Heart-rate monitors

Evidence: strong

The chest strap is the practical reference standard. Optical wrist sensors are fine at rest and easy efforts but lag and underread during intervals; use a strap when the number drives a decision.

Keep it in proportion

This is one of the last few per cent, at most. It pays off only once the basics are already in place: consistent volume, sleep and adequate fuelling. Most runners gain far more from those than from anything on this page.

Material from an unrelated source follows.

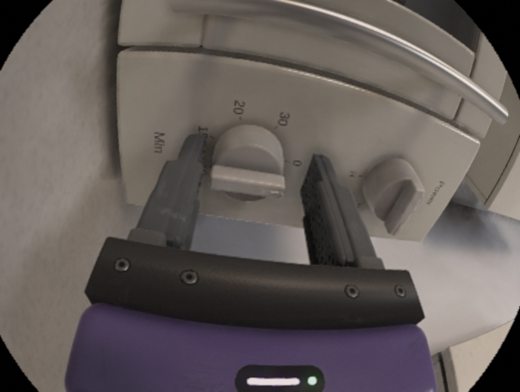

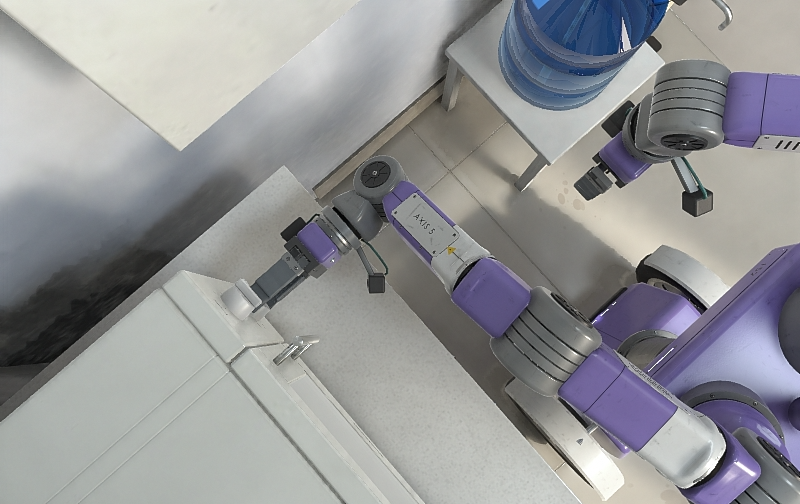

Heart rate is one of the more useful numbers a runner can track, but how it is measured decides how far to trust it. Two technologies dominate, and they fail in different ways.

Electrical (chest strap)

A chest strap measures the heart’s electrical signal, the same principle as a clinical ECG, from electrodes held against the skin by the band. It is the practical reference standard. Against a true ECG, a good strap agrees closely, with small bias and tight limits of agreement at rest and across exercise intensities (Schaffarczyk et al. 2022). It tracks fast changes in rate without lag, which is exactly what interval training needs. The drawbacks are comfort, the need to wet the electrodes, and occasional spikes from a dry strap or a cold start.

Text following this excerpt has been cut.